LA JOLLA, Calif.— Researchers have invented computational tools to decode and rapidly determine whether natural compounds collected in oceans and forests are new—or if these pharmaceutically promising compounds have already been described and are therefore not patentable.
This University of California, San Diego advance will finally enable scientists to rapidly characterize ring-shaped nonribosomal peptides (NRPs)—a class of natural compounds of intense interest due to their potential to yield or inspire new pharmaceuticals. The study will be published in the July 13 online issue of
Nature Methods.
“These advances will speed the process by which we discover and describe new and biologically active molecules from organisms such as marine cyanobacteria, also known as blue-green algae. This, in turn, will accelerate the timeline for bringing new experimental therapies into clinical application,” said William Gerwick, an author on the paper and a professor with the UC San Diego Scripps Institution of Oceanography Center for Marine Biotechnology and Biomedicine and the UCSD Skaggs School of Pharmacy and Pharmaceutical Sciences.
Nonribosomal peptides (NRPs) often serve as chemical defenses for the bacteria that manufacture them. Starting from penicillin, NRPs have an unparalleled track record in pharmacology: most anti-cancer and anti-microbial agents are natural products or their derivatives. However, it is currently difficult, time-consuming and costly to determine the molecular structure of NRPs which, by definition, are not directly inscribed in the genomes of the organisms that produce them.
“NRPs are one of the last bastions of pharmacologically important biological compounds that remain virtually untouched by computational research. As a result, it is currently one of the most painfully slow processes, it is a real bottleneck that we have now removed,” said Pavel Pevzner, a computer science professor at UC San Diego’s Jacobs School of Engineering and the corresponding author on the Nature Methods paper.
Researchers can now separate known compounds from those that are unknown.
“If I collect 1,000 ocean compounds, why waste time with compounds that are already known or patented?” added Nuno Bandeira, co-lead author on the paper, director of UC San Diego’s Center for Computational Mass Spectrometry (CCMS) and a researcher at the UC San Diego division of Calit2, the California Institute of Telecommunications and Information Technology.

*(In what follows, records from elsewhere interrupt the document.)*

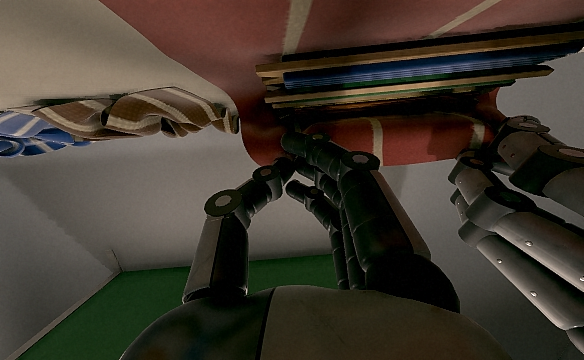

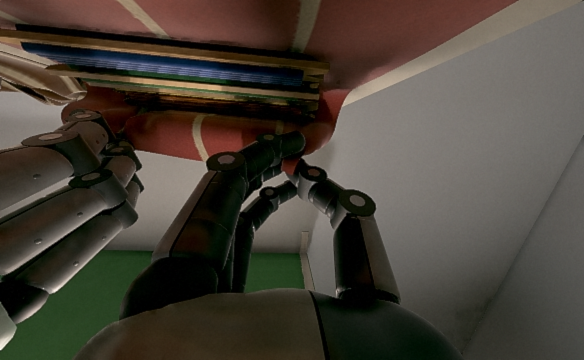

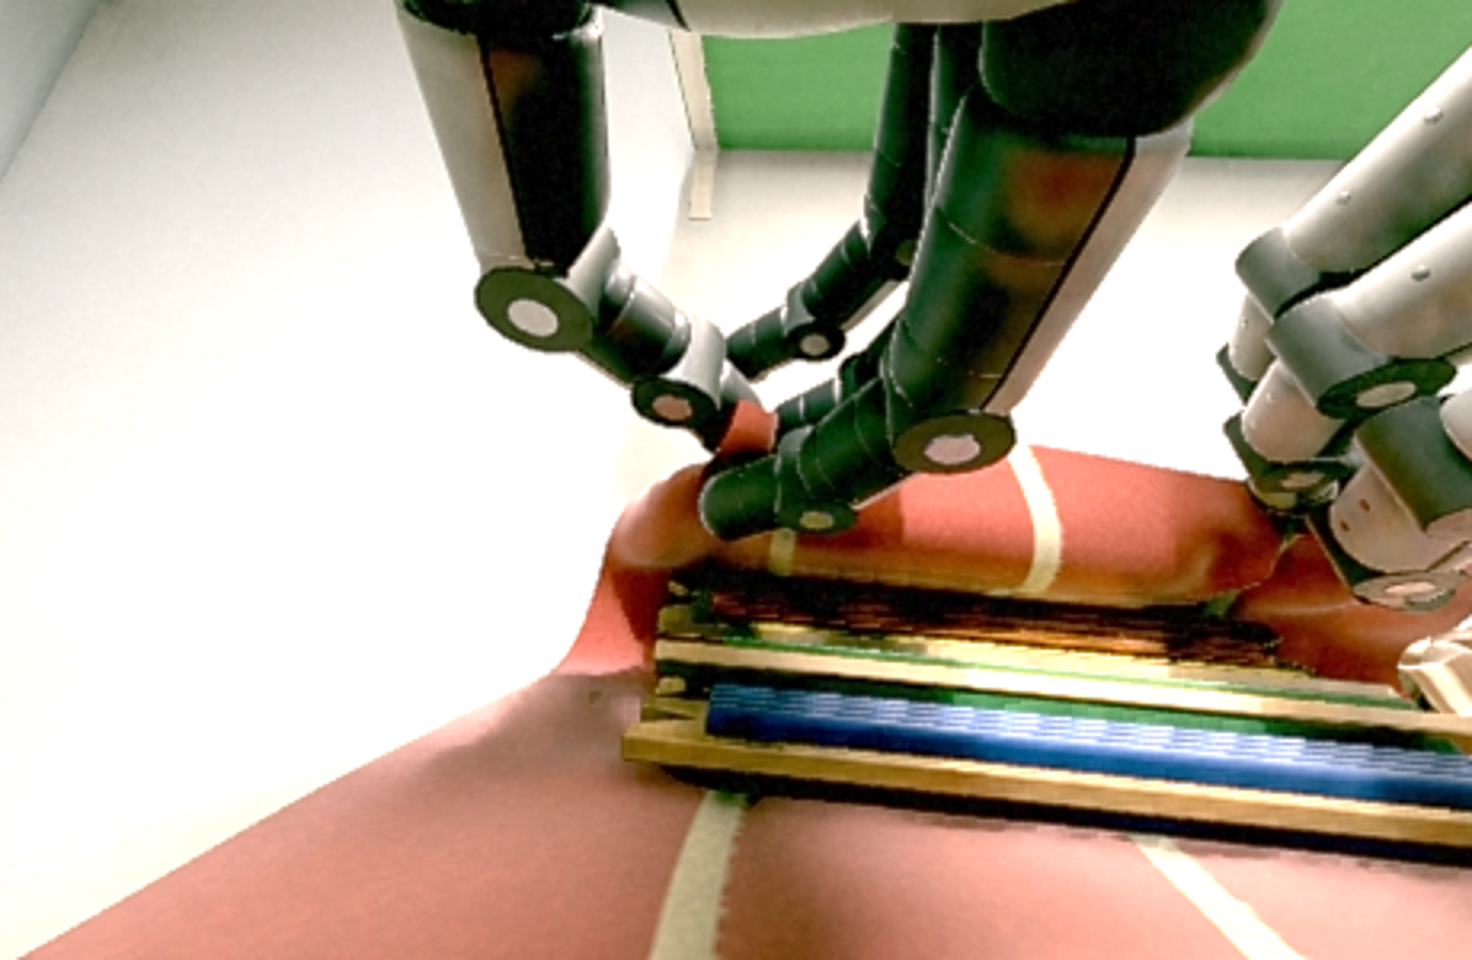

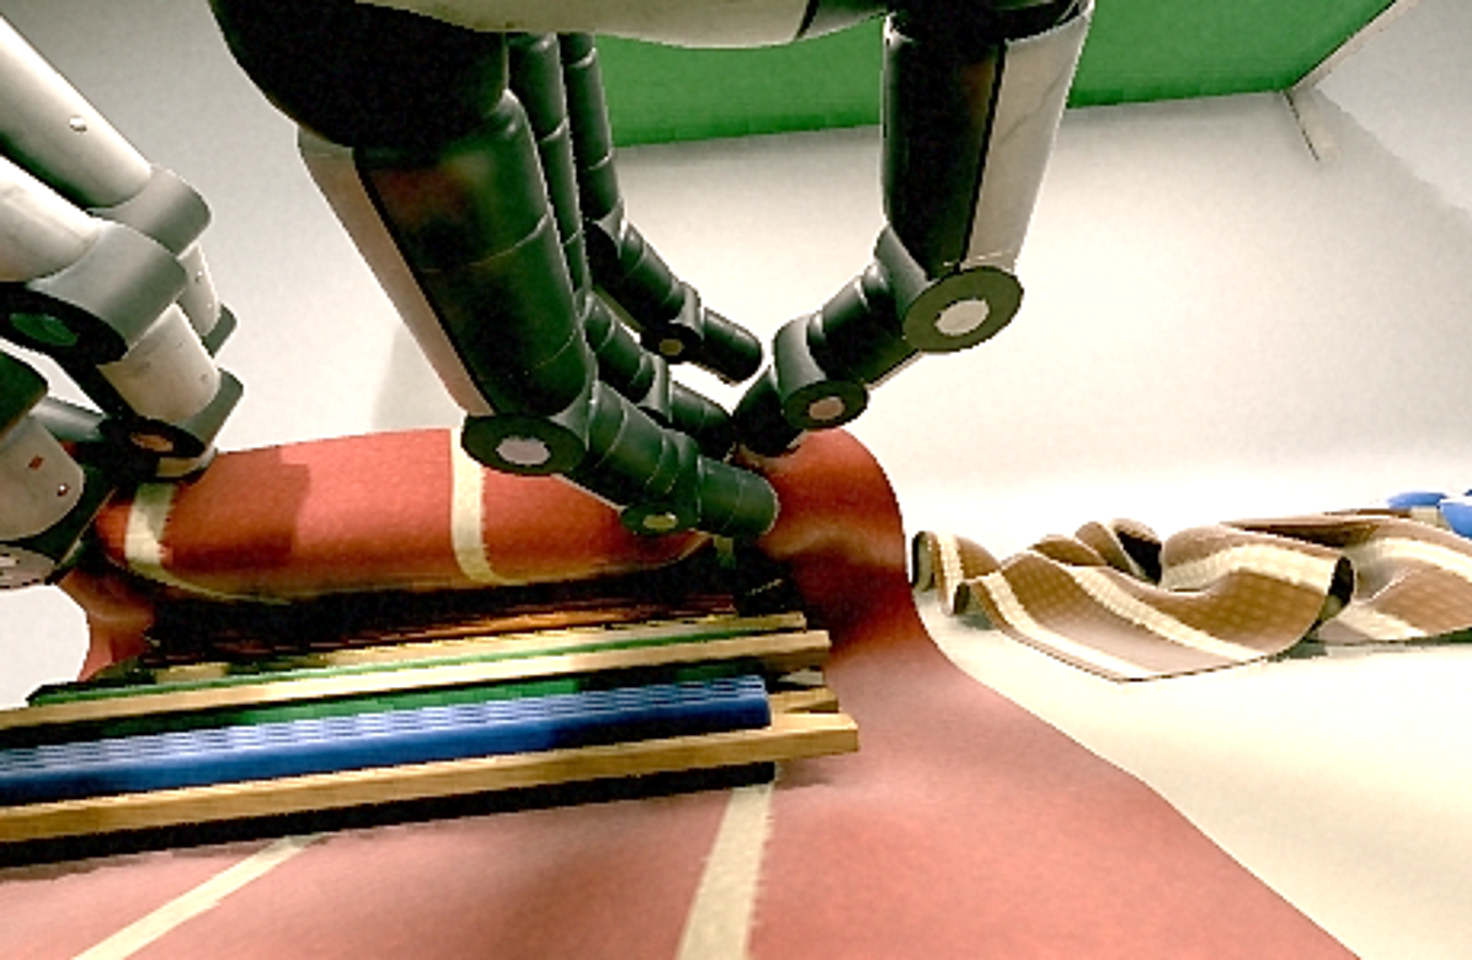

“Our algorithms can tell natural product researchers what their compounds are. Manual annotations should be something of the past,” said Julio Ng, a co-lead author on the
Nature Methods paper and a doctoral student in Bioinformatics at UC San Diego.
Two complementary processes are used to glean insights from data generated from the mass spectrometers that break the cyclic peptides into smaller and smaller linear pieces. First, the authors present new algorithms that computers use to piece these peptide fragments back together in order to determine the chemical structure of a cyclic NRP. This is called “De Novo sequencing of NRPs.” Second, the researchers created “dereplication” tools for moving the other direction: taking the chemical structures of known NRPs and other related information and determining what the data signature would look like if a mass spectrometer had blown the compound part.
By using these two approaches, the researchers have created tools that enable researchers to both characterize the compound they have isolated and check to see if it, or something similar, has been previously described. With dereplication, researchers can leverage known information and are not forced to start from scratch each time a new compound needs to be identified.
“This new study has shown that marine cyanobacteria are incredible sources of new molecules that may have medical value, especially in cancer, infectious diseases and neurological disorders,” said Gerwick.